Republicans Want a Campus Antisemitism Crackdown. They Also Want Cuts to the Department That Would Handle It.

The House GOP is “not serious about combating antisemitism,” Democratic Rep. Rosa DeLauro told NOTUS.

House Republicans want to cut funding for the federal agency in charge of investigating discrimination on campuses, even as they try to crack down on schools over accusations of antisemitism in response to pro-Palestine protests.

The House Appropriations Committee will propose “significant cuts of 10-11%” for the subcommittee that handles funding for the Department of Education, committee Chair Tom Cole announced Thursday. While precise proposals for the department are still to be determined, it indicates House Republicans are likely to seek major funding cuts there.

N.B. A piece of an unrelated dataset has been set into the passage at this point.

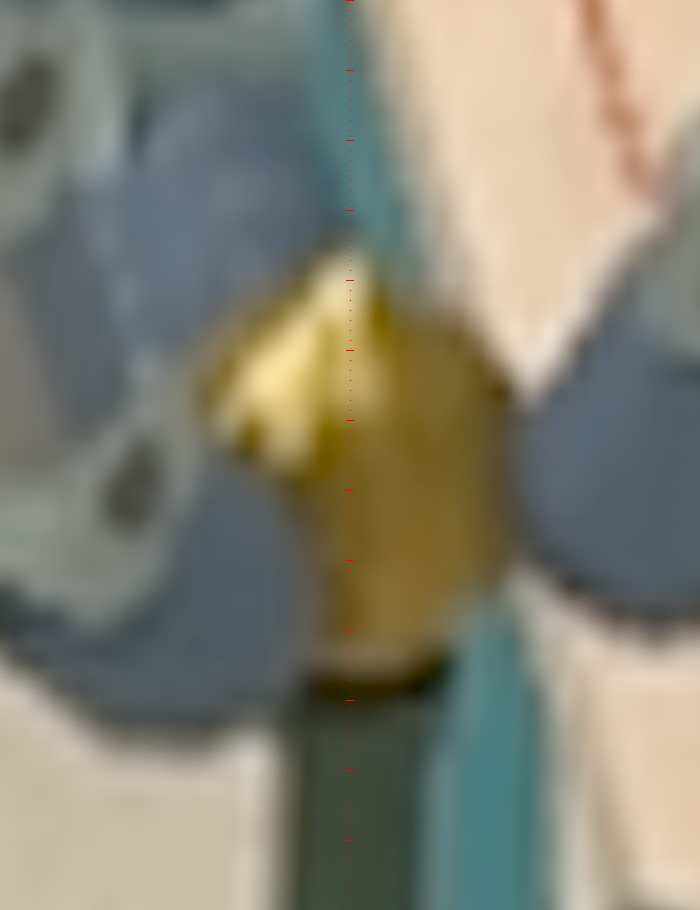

The Education Department is a common punching bag for Republicans when it comes to cutting the federal budget. But this year, House Republicans have spoken extensively about the need to combat antisemitism on college campuses, including by passing a bill that specifies how the Education Department’s Office for Civil Rights defines antisemitism. Despite their urgings for the Education Department to do more to combat antisemitism, GOP appropriators do not seem eager to fund it.

“I’m of the belief that more things are better done at the state level as opposed to federal level, so I’m not interested in inflating a big bureaucracy here in Washington,” said Rep. Robert Aderholt, chair of the Appropriations subcommittee that oversees funding for the Department of Education. Last year, he introduced a failed GOP proposal to slash funding for the department’s Office for Civil Rights by 25%.

Rep. Andrew Clyde, a subcommittee member, called the civil rights office “incredibly redundant” and said it “should be completely eliminated.” The Georgia representative said he would push his subcommittee colleagues to cut its funding.

Clyde suggested that the Department of Justice should handle civil rights concerns at schools instead.

“I think we have an office of civil rights in the Justice Department, right? Why does every branch of the federal government need an office of civil rights?” he told NOTUS.

The Department of Education has been urging lawmakers for an increase in funding for the Office for Civil Rights, arguing that the agency has seen complaints triple since 2009, including “alarming reports of rising Antisemitism and anti-Arab discrimination in our Nation’s schools and college campuses,” per an April statement from Secretary Miguel Cardona.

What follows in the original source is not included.